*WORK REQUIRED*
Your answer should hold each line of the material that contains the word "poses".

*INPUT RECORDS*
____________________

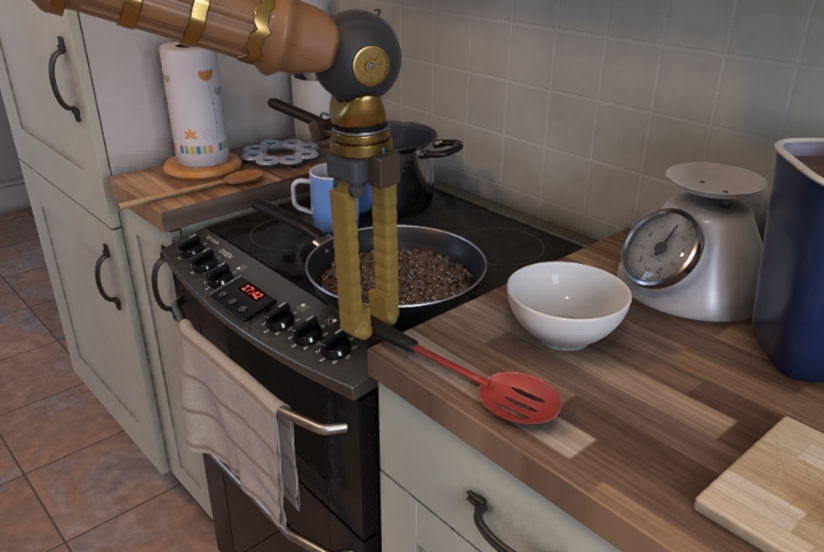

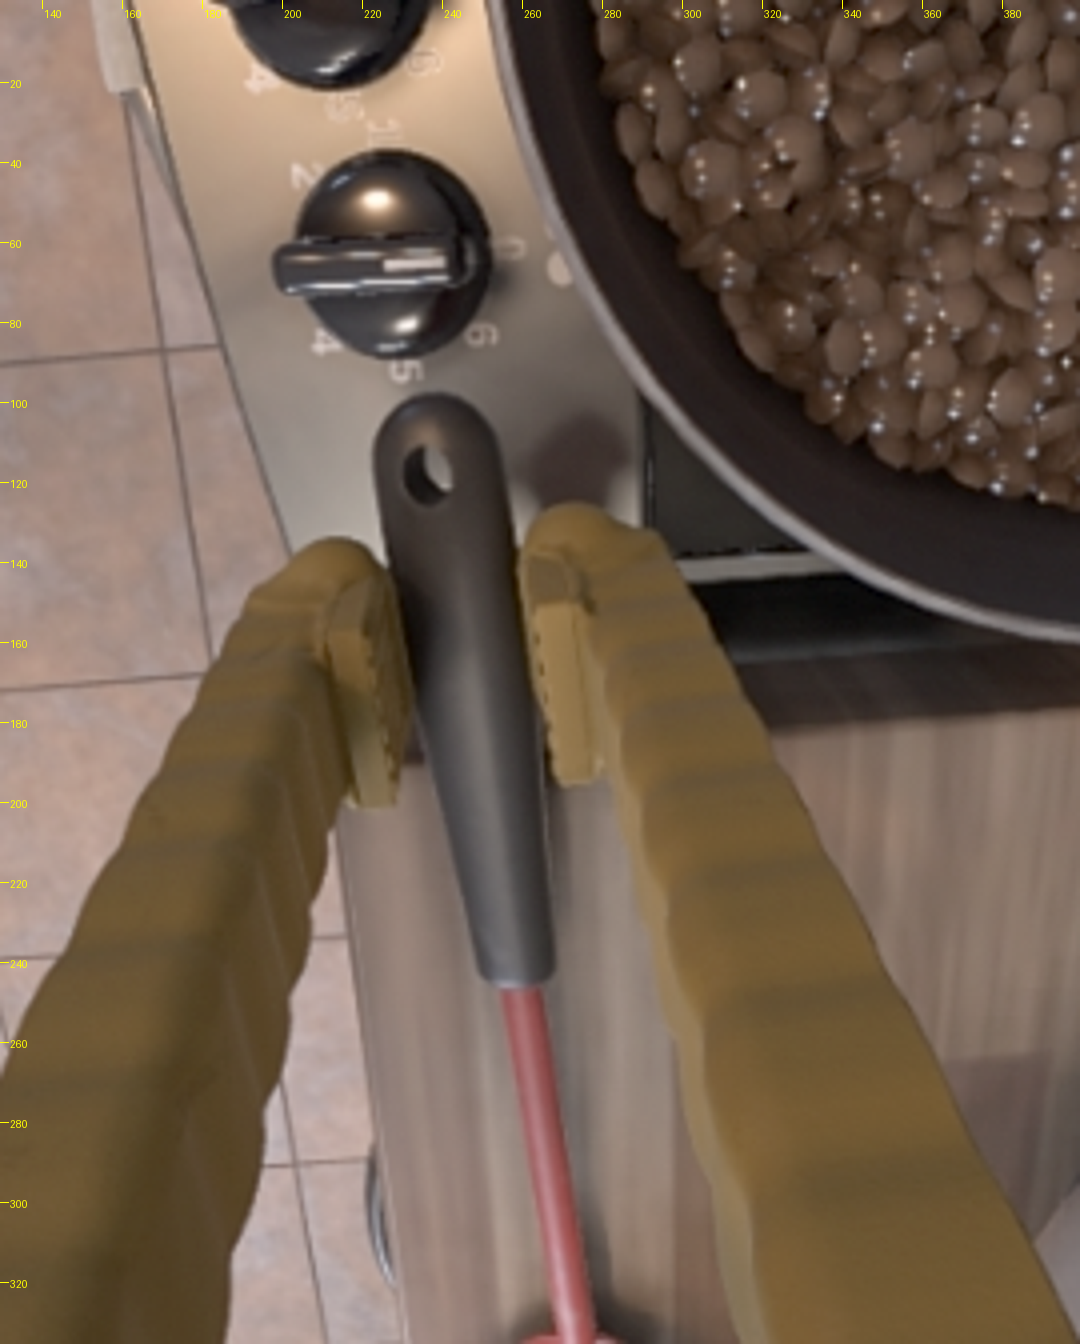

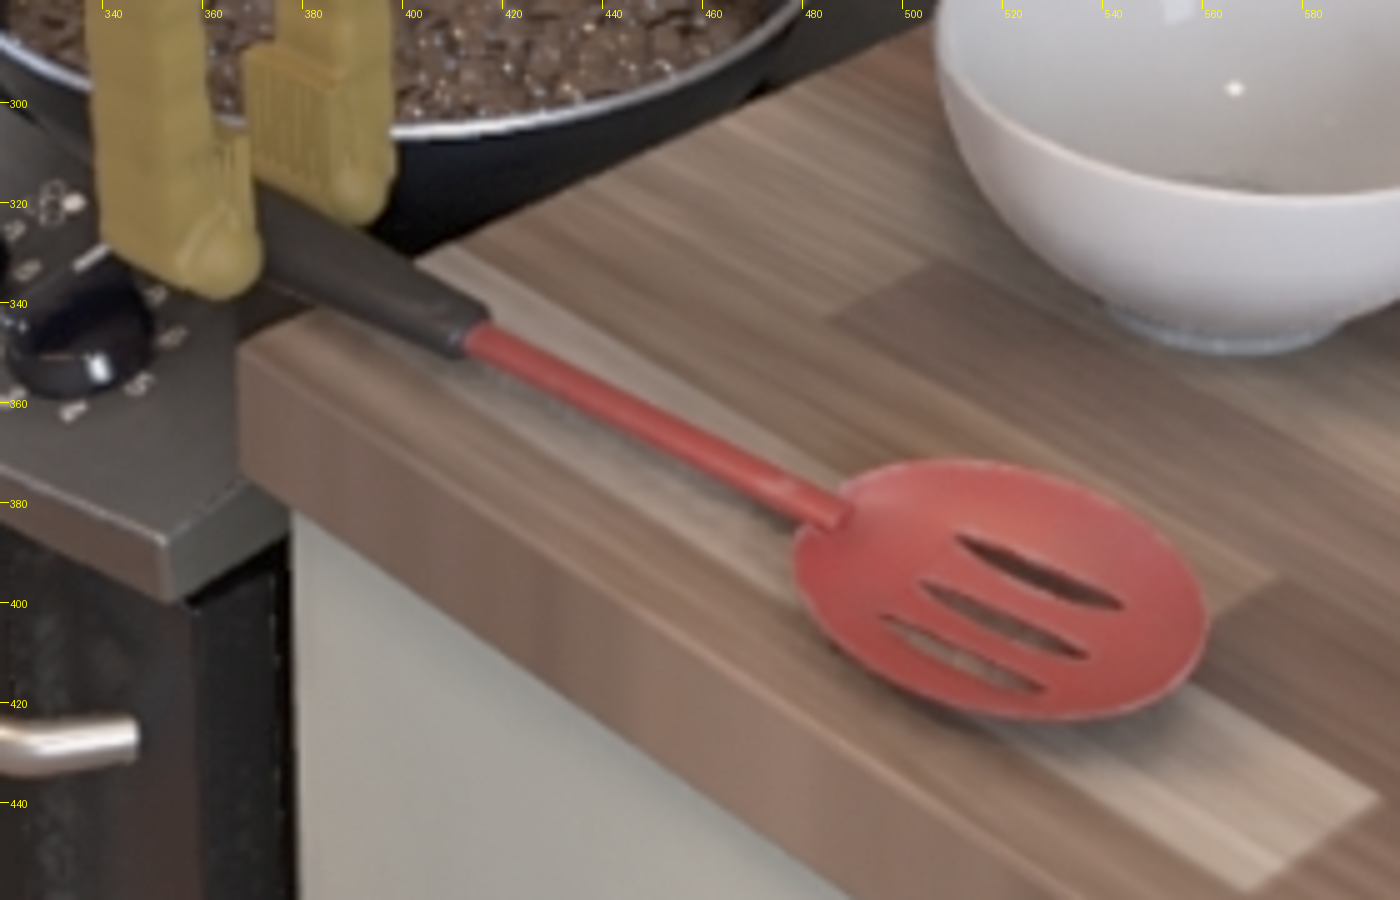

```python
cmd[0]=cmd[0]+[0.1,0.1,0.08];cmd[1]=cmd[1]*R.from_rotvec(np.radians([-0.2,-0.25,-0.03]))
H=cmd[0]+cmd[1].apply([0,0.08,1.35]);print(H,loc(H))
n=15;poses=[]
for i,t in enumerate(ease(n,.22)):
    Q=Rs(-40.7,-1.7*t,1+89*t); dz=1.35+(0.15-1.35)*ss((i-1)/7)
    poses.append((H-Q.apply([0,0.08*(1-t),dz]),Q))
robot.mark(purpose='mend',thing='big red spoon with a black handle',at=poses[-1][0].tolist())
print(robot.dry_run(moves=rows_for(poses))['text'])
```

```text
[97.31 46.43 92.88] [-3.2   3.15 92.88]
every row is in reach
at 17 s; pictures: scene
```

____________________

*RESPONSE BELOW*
n=15;poses=[]
    poses.append((H-Q.apply([0,0.08*(1-t),dz]),Q))
robot.mark(purpose='mend',thing='big red spoon with a black handle',at=poses[-1][0].tolist())
print(robot.dry_run(moves=rows_for(poses))['text'])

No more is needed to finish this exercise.